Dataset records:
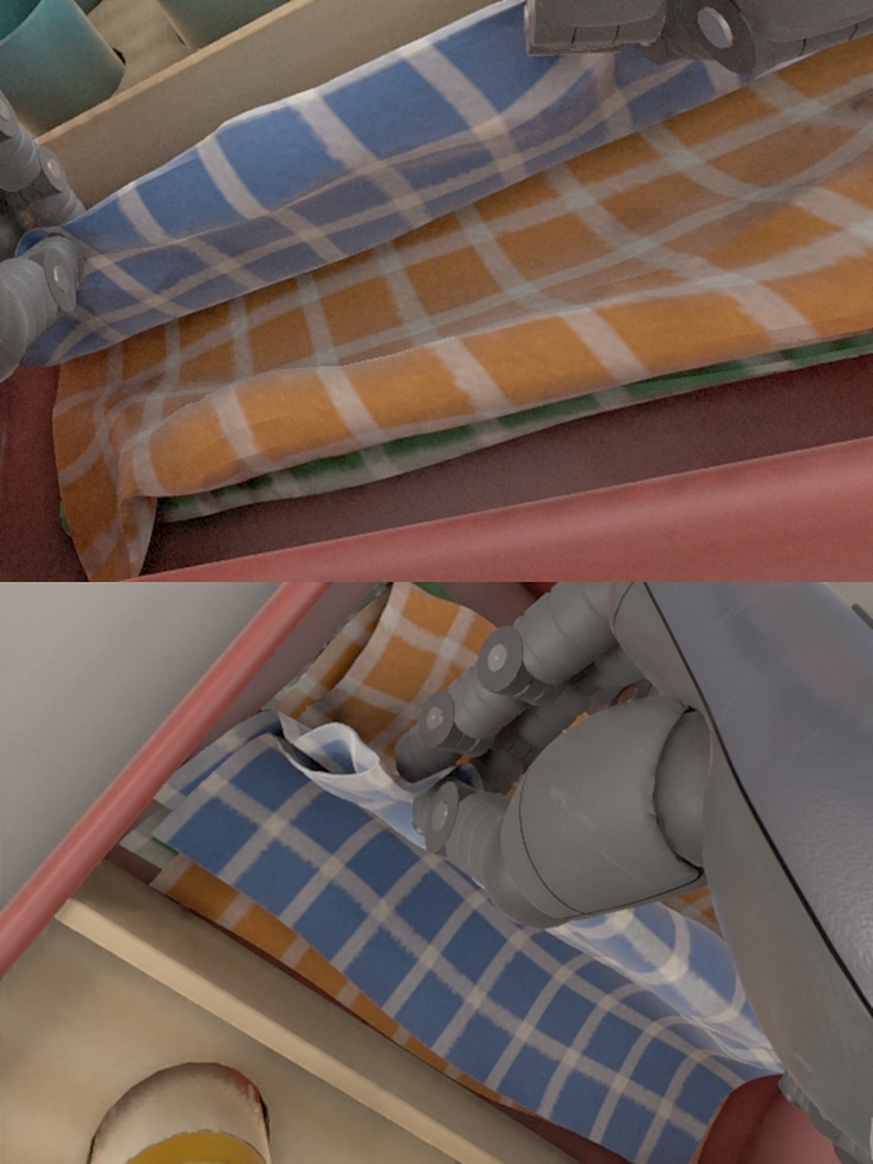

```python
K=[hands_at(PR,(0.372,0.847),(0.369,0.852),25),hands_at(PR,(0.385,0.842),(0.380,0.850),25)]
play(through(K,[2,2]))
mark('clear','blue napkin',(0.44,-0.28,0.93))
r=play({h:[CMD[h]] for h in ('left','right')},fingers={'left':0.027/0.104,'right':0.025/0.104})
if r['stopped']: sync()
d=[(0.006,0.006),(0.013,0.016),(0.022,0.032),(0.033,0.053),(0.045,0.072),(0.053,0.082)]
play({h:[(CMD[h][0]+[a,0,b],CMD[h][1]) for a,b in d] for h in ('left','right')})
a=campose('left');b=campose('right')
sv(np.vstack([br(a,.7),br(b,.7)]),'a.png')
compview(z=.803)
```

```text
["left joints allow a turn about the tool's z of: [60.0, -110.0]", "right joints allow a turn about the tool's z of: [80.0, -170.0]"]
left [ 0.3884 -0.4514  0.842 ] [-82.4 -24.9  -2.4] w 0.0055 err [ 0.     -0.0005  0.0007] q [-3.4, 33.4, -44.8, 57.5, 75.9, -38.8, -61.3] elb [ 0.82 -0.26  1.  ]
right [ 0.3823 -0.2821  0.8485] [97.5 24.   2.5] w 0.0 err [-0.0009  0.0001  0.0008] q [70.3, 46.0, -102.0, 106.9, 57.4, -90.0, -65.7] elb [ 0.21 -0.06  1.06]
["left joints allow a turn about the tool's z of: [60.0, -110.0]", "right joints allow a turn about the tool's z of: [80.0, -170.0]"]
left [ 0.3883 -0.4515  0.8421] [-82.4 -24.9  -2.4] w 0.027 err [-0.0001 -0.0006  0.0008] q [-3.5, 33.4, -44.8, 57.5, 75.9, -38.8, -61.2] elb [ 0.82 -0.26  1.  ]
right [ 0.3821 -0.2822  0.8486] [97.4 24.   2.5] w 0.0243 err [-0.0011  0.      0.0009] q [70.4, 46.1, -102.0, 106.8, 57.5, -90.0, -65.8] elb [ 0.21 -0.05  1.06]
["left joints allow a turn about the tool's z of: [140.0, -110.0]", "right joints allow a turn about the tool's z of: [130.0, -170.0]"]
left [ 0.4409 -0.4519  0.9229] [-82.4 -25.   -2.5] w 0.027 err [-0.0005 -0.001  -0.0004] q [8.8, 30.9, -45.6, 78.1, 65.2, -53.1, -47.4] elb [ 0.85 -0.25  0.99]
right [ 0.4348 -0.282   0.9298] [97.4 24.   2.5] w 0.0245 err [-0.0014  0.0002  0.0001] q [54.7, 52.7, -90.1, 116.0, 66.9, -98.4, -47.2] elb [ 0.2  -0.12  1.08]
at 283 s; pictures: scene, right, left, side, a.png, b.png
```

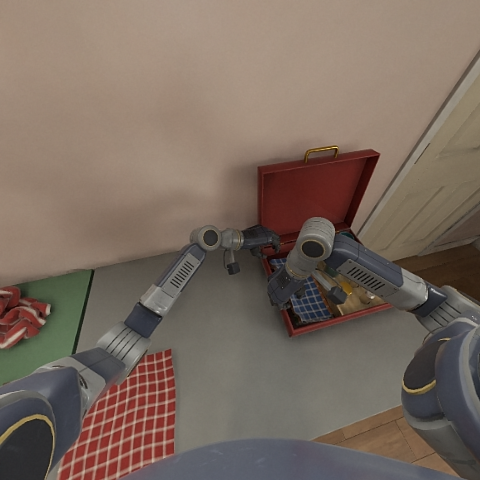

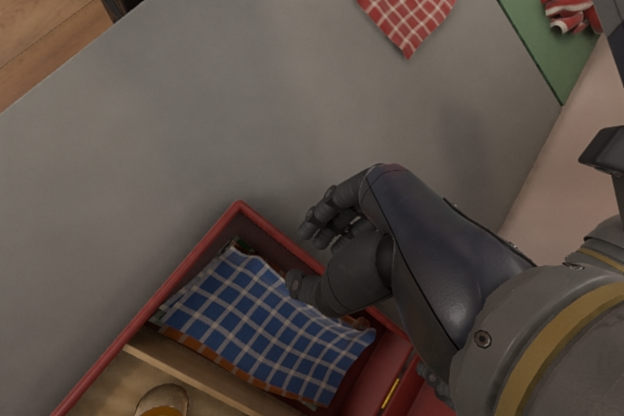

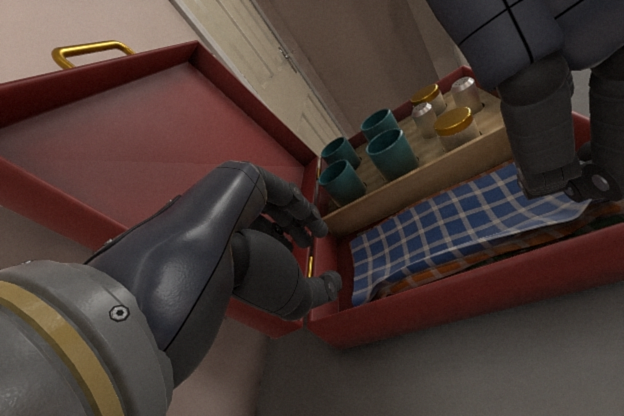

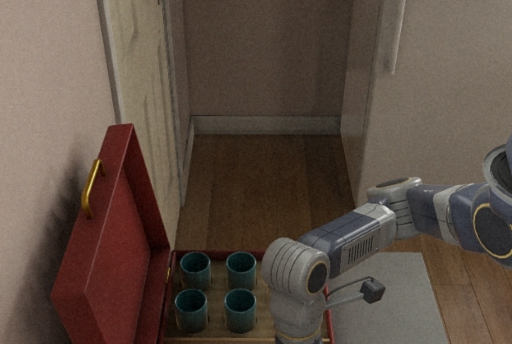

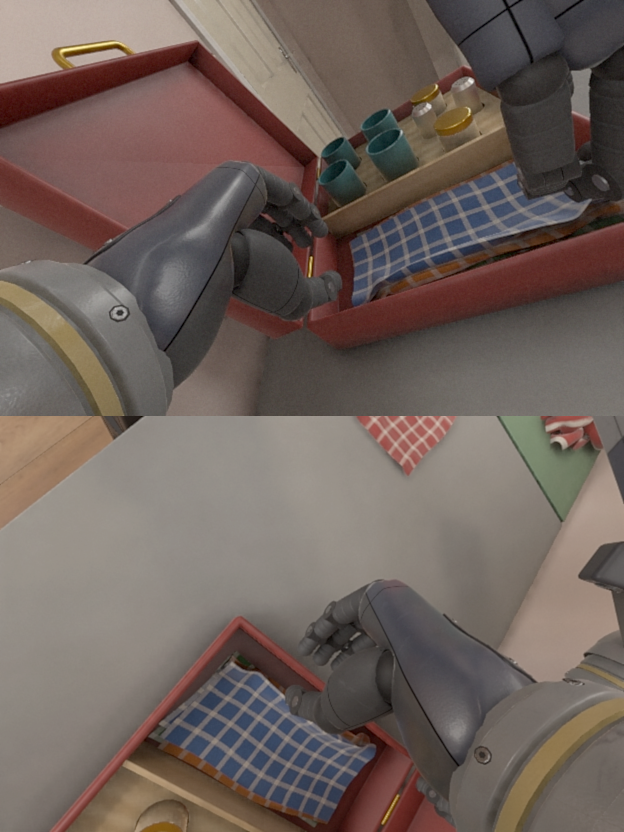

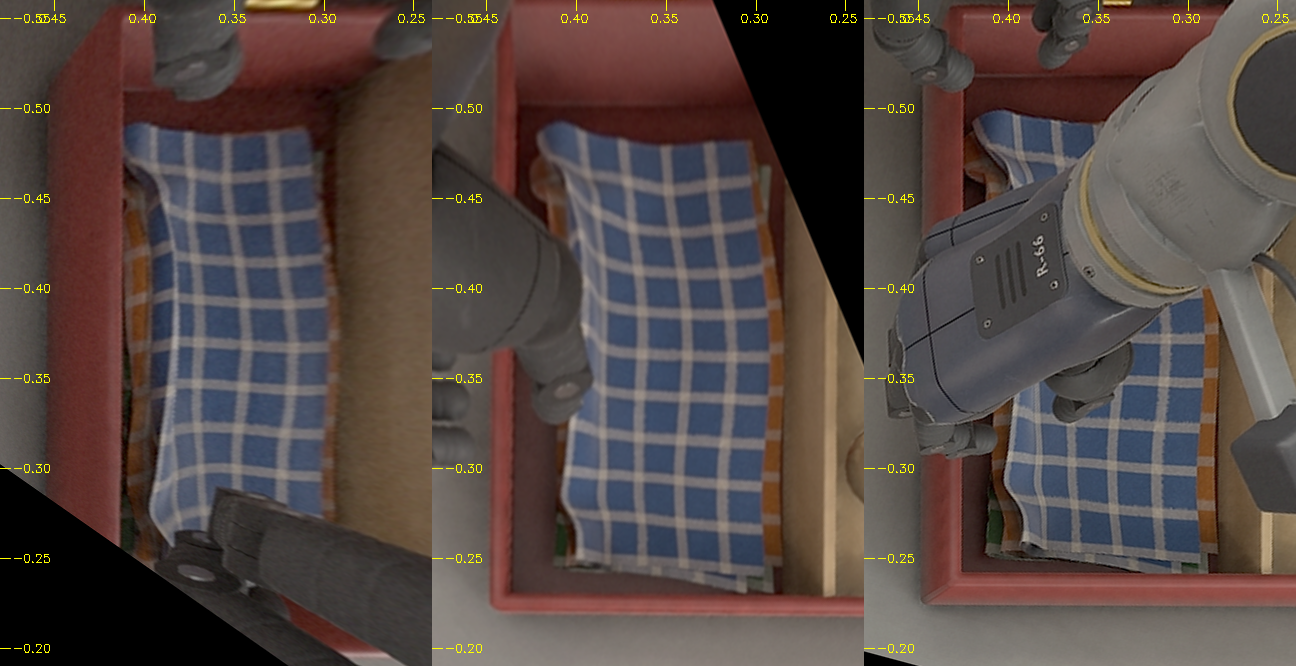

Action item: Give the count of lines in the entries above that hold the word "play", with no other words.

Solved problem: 3